Das wirft die Frage auf, was eine solche Politik aus denjenigen macht, welche diese niederträchtigen Dinge ersinnen und durchführen. Die USA sind eine Gesellschaft, die als führende kapitalistische Weltmacht durchdrungen ist von der Vergötterung des Geldes und des Marktes, geprägt durch Klassengegensätze und Rassismus, erbarmungslose Konkurrenz, hasserfülltem Misstrauen und extremem Individualismus. Hinzu kommt ein quasi religiöses Sendungsbewusstsein sowie Vernichtungswille und nicht endender Rachedurst gegenüber allem, was ihrem "Way of life" nicht folgen kann oder will, sich von ihm abwendet, ihn in Frage stellt oder alternative Lebensweisen erproben will. Allerdings muss dabei berücksichtigt werden, dass in den USA viele Menschen selbst Opfer dieses unmenschlichen Systems sind.
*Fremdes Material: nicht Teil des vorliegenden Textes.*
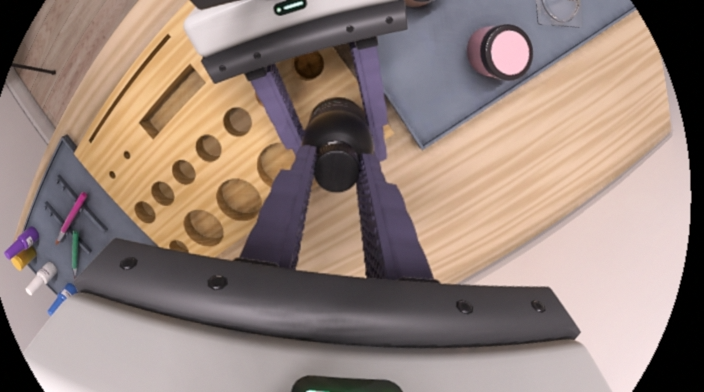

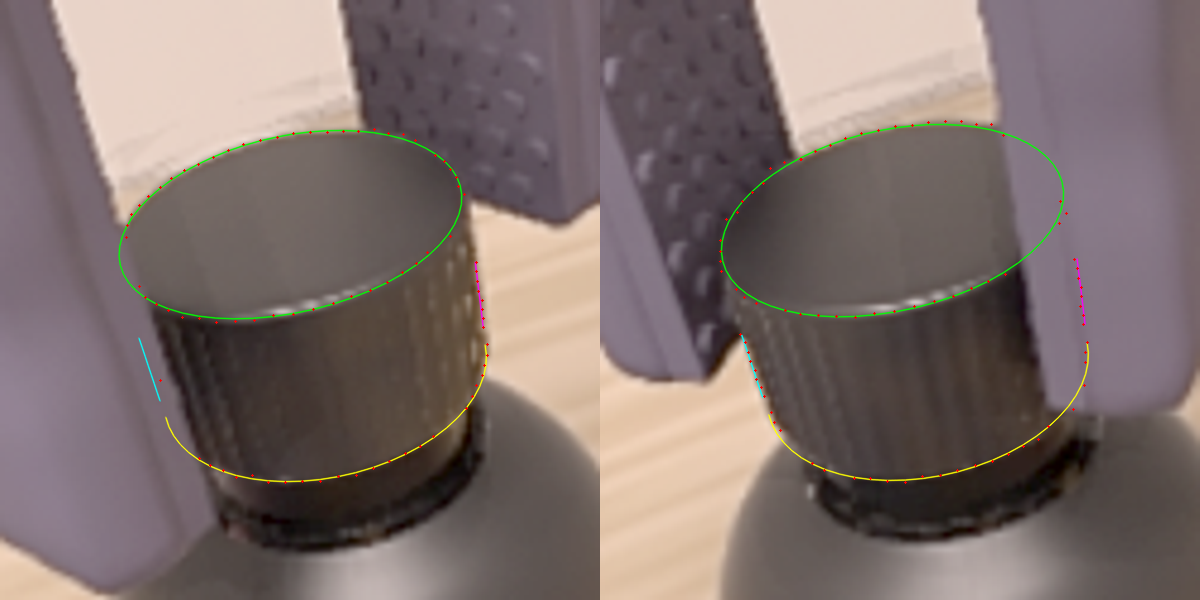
Und auch dort gibt es eine Solidaritätsbewegung mit Kuba und immer wieder werden durch Teile der Zivilgesellschaft Versuche unternommen, die Blockade abzumildern, in Frage zu stellen oder zu durchbrechen.
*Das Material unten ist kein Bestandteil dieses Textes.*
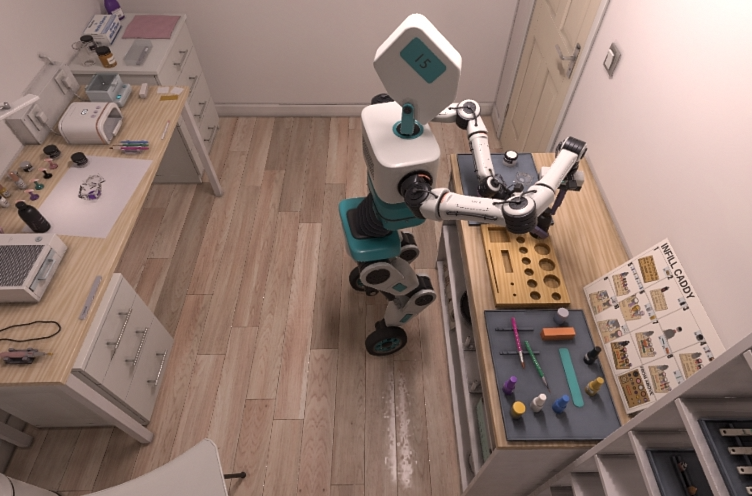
Die durch die Blockadepolitik von Einzelpersonen, Firmen und Banken erzwungenen Strafgelder in Bezug auf Kuba, welche in einem halben Jahr die Milliardengrenze bereits überschreiten, sind nicht nur Instrument politischer Einhegung, sondern auch zu einer Einnahmequelle für die USA geworden – und Kuba ist ja nicht das einzige Land, das wirtschaftlich stranguliert wird. Das moderne Raubrittertum verselbständigt sich. Der über sechs Jahrzehnte aufgebürstete Gesetzesfilz könnte nur durch einen breiten gesellschaftlichen Konsens in den USA beendet werden. Da ein solcher nicht in Sicht ist, ist mit einem baldigen Ende dieses Wirtschaftskrieges nicht zu rechnen.
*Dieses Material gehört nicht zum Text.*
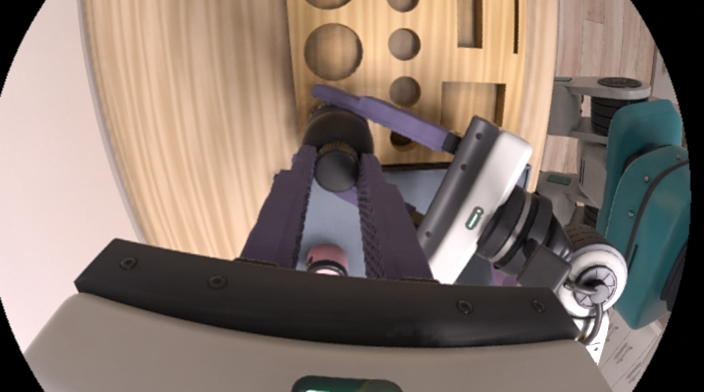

Die Blockade bleibt ein Stück weit unsichtbar, weil sozialistische Verteilungspolitik und der Selbstbehauptungswille der Menschen in Kuba ihre Auswirkungen teilweise ausbremsen. Doch sie bleibt ein Verbrechen, mit dessen Existenz wir uns niemals abfinden dürfen und das es auf allen Ebenen sichtbar zu machen und zu bekämpfen gilt. Dabei wissen wir die große Mehrheit der Menschheit auf unserer Seite: Die jährliche Abstimmung in der UN über die Forderung ihrer Beendigung zeigt dies eindrucksvoll. Länder wie z. B. China, Russland, Indien, Vietnam, Südafrika oder Venezuela nehmen ungern Befehle aus den USA entgegen, treiben weiter Handel und sind solidarisch mit Kuba. Erst kürzlich spendete Russland fast 20.000 Tonnen Weizen im Wert von über sechs Millionen Dollar. Die kubanische Regierung wies trotz der gegenwärtigen Knappheit sofort an, dass sie nicht in den allgemeinen Handel kommen, sondern an spezielle Schulen, Krankenhäuser und an Einrichtungen gehen, die wichtige soziale Dienste leisten. Dies genau ist die Haltung, welche die Blockade ins Leere laufen lässt. Leisten wir durch unsere Solidarität einen Beitrag!